Theridion comb-feet spider

Scientific classification
- Kingdom: Animalia
- Phylum: Arthropoda
- Subphylum: Chelicerata
- Class: Arachnida
- Order: Araneae
- Infraorder: Araneomorphae
- Family: Theridiidae
- Genus: Theridion
- Species: T. dedux
- Binomial name: Theridion dedux O. Pickard-Cambridge, 1904

= Theridion dedux =

- Authority: O. Pickard-Cambridge, 1904

Species of spider

Theridion dedux is a species of spider in the family Theridiidae. It is endemic to South Africa and is commonly known as the Theridion comb-feet spider.

==Distribution==
Theridion dedux is found only in South Africa. It is known from KwaZulu-Natal at Durban and Kloof.

==Habitat and ecology==

This species builds a conical retreat of twigs and leaves in its three-dimensional web.
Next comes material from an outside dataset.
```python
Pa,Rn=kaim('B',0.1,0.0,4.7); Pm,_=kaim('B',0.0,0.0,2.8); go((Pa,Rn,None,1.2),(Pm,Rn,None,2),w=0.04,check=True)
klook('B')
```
It has been recorded from the Indian Ocean Coastal Belt biome at 17 m altitude.

==Description==

The carapace is pale yellow marked with indistinct yellow-brown in normal indentations. The abdomen is oval, pale white to dusky yellow brown covered with long bristles with no distinct pattern, only two to three indistinct dusky lines on the sides.

==Conservation==
Theridion dedux is listed as Data Deficient by the South African National Biodiversity Institute. The species is known from only two localities with a very small range. The status of the species remains obscure. More sampling is needed to determine the species range.

==Taxonomy==
Theridion dedux was described by Octavius Pickard-Cambridge in 1904 from Durban. The species has not been revised and is known from both sexes.